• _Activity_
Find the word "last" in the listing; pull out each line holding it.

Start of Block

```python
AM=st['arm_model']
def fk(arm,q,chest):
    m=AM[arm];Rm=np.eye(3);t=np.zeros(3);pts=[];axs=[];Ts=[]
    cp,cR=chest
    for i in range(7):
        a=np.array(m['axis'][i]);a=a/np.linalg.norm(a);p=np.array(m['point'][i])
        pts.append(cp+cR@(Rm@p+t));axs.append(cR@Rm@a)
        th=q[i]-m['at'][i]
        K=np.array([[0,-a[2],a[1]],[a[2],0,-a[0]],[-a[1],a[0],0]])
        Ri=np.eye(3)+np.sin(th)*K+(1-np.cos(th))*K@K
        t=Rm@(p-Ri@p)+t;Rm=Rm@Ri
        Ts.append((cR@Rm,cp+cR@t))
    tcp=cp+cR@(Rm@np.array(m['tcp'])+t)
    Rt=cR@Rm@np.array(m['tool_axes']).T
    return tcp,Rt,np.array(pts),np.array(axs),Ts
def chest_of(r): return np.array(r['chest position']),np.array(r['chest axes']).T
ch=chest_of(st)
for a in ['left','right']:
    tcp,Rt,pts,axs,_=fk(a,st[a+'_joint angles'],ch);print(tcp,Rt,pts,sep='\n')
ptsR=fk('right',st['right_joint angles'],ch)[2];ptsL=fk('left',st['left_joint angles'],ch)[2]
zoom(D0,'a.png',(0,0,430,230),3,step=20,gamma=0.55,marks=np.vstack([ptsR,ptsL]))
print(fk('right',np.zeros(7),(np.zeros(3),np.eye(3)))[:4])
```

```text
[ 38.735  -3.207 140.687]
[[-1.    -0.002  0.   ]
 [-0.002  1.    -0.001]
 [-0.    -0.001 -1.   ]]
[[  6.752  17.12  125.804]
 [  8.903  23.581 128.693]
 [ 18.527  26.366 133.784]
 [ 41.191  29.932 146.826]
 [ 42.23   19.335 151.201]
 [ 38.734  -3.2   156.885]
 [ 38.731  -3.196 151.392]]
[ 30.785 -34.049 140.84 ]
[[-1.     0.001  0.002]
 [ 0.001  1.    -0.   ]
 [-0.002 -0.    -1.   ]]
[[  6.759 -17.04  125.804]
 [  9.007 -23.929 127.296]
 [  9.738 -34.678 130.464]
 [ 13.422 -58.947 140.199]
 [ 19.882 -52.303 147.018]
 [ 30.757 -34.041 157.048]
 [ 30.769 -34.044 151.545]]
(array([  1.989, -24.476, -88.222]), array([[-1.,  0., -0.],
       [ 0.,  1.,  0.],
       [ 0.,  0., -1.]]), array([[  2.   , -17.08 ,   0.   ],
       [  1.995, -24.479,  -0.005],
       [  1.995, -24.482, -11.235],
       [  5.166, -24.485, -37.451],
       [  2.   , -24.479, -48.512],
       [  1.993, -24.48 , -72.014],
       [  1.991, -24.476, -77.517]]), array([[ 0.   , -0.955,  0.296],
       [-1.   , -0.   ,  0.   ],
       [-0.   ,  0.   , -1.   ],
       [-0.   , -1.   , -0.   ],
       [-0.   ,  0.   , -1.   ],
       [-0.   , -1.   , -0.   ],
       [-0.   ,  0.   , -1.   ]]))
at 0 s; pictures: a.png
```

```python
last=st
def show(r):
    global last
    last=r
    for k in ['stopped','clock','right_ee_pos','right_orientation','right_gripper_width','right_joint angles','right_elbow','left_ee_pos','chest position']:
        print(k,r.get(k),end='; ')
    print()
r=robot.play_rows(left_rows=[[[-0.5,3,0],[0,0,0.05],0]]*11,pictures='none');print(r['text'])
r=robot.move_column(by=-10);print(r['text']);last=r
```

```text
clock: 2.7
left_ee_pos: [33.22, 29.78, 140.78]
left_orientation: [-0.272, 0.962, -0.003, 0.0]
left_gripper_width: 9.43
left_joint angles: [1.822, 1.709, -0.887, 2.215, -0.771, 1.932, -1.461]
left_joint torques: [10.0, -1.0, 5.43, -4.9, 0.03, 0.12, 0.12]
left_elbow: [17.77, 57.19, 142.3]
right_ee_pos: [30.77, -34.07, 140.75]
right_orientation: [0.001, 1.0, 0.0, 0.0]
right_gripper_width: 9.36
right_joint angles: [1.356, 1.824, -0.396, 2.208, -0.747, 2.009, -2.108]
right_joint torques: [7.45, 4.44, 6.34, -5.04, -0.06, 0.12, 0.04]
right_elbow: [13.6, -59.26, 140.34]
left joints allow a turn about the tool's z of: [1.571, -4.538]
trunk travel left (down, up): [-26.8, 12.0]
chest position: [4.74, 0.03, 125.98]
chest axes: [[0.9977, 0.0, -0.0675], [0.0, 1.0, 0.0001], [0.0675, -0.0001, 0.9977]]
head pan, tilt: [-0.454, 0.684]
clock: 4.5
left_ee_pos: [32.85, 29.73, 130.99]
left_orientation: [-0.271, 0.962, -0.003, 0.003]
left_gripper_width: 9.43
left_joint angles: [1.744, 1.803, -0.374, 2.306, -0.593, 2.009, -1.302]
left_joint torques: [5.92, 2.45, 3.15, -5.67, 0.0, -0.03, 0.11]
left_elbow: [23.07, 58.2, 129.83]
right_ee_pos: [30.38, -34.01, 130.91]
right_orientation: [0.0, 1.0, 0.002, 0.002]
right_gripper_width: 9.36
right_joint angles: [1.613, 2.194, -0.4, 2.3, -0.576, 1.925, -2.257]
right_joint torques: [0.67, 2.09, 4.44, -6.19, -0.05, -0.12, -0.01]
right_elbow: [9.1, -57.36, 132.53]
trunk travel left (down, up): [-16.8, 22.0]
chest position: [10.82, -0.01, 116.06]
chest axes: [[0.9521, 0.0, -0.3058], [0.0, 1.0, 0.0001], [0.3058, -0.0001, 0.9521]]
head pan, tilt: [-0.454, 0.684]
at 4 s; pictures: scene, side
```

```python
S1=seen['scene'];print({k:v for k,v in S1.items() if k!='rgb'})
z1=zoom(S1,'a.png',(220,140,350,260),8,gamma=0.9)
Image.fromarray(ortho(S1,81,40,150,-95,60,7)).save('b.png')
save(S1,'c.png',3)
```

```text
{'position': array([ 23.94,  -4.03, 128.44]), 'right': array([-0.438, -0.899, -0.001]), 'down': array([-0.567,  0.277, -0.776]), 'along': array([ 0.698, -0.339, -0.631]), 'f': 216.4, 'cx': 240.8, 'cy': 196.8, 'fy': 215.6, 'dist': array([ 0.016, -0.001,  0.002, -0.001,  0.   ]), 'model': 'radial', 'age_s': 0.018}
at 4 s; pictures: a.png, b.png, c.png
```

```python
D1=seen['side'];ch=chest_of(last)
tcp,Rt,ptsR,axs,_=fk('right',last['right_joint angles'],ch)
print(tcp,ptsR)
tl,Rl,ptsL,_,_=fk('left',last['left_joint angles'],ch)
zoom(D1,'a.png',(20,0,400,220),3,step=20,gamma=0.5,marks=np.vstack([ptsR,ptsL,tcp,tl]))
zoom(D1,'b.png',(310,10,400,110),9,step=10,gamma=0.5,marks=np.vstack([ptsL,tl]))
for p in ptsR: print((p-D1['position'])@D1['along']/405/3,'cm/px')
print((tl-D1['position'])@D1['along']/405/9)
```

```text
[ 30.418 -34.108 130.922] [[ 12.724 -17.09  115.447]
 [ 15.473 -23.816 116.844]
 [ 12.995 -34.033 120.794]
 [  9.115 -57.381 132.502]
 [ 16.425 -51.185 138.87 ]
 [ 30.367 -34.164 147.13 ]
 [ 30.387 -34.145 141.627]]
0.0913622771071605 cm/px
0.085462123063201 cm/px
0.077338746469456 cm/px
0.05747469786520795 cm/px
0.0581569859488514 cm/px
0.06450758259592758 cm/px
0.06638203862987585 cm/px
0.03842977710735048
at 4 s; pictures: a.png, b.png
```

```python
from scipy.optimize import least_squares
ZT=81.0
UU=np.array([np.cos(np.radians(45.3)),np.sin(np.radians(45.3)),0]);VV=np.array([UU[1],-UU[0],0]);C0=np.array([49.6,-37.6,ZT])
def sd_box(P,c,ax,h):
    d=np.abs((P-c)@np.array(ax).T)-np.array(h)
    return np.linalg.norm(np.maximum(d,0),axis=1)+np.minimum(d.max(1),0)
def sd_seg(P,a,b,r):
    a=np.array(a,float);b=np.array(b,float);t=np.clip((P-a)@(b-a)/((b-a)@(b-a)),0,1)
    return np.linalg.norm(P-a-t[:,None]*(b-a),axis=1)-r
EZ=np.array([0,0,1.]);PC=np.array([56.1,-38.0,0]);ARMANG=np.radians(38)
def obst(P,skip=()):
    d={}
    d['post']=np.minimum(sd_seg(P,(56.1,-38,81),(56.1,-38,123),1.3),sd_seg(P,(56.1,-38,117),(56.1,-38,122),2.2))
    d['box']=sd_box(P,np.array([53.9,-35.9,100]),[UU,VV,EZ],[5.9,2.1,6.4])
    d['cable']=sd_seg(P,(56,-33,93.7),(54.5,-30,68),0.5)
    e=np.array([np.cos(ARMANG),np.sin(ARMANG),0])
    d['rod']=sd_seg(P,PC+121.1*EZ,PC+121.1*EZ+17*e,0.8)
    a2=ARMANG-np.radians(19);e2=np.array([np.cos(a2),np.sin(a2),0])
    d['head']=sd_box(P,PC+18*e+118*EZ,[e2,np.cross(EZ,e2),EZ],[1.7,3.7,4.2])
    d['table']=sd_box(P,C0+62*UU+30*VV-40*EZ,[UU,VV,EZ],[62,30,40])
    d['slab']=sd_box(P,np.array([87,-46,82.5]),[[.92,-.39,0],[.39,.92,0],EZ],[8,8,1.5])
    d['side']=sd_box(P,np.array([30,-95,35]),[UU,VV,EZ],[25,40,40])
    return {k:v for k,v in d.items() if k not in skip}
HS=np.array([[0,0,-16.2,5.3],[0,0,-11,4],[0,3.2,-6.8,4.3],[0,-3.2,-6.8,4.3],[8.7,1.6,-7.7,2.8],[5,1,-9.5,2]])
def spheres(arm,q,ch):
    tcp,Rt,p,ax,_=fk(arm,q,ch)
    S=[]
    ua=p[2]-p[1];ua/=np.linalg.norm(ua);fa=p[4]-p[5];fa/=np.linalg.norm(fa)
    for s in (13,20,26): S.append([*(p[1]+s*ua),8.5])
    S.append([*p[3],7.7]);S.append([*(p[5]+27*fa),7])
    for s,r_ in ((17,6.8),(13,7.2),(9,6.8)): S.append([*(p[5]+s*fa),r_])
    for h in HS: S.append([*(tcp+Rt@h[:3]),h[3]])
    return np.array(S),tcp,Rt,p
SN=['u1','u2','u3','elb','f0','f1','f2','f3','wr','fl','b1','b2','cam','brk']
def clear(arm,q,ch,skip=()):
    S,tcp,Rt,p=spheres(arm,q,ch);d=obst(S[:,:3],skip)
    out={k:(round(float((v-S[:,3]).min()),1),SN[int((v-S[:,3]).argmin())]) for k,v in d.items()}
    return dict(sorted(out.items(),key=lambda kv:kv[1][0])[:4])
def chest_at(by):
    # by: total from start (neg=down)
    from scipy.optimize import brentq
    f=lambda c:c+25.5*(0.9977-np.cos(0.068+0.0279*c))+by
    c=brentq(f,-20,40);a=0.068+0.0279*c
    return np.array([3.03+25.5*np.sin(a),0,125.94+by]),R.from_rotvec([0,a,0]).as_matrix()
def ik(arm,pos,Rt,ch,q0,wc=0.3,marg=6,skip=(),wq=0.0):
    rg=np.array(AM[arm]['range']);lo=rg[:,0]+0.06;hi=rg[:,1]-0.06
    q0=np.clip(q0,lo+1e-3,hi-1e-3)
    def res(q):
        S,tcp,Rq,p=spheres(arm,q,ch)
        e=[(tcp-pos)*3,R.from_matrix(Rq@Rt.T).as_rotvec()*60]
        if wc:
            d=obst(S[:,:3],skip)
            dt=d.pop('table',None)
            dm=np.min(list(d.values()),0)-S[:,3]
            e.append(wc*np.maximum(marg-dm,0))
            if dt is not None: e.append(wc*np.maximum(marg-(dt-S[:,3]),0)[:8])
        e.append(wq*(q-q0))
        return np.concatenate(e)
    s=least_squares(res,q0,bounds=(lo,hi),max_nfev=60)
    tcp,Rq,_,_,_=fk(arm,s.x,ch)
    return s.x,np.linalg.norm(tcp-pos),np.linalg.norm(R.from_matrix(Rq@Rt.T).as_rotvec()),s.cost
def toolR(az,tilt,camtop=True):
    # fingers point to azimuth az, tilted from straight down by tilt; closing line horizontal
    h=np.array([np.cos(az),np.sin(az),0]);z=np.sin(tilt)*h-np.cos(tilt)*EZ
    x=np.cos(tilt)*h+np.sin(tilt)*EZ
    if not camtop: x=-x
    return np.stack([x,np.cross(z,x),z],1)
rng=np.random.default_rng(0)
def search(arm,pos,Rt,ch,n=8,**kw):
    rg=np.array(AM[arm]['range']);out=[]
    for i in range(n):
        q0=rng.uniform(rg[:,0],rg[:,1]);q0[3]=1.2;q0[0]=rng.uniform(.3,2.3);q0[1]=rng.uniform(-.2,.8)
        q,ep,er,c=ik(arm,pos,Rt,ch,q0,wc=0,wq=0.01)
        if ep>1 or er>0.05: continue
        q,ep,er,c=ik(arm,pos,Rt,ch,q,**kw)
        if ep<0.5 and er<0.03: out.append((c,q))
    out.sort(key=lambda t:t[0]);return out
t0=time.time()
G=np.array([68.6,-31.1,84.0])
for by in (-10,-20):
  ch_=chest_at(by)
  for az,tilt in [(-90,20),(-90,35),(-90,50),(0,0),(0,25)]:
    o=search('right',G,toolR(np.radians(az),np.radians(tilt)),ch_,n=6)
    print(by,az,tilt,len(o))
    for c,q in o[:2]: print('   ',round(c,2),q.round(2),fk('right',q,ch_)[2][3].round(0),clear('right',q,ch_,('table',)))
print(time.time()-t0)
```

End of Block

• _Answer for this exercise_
last=st
    global last
    last=r
r=robot.move_column(by=-10);print(r['text']);last=r
D1=seen['side'];ch=chest_of(last)
tcp,Rt,ptsR,axs,_=fk('right',last['right_joint angles'],ch)
tl,Rl,ptsL,_,_=fk('left',last['left_joint angles'],ch)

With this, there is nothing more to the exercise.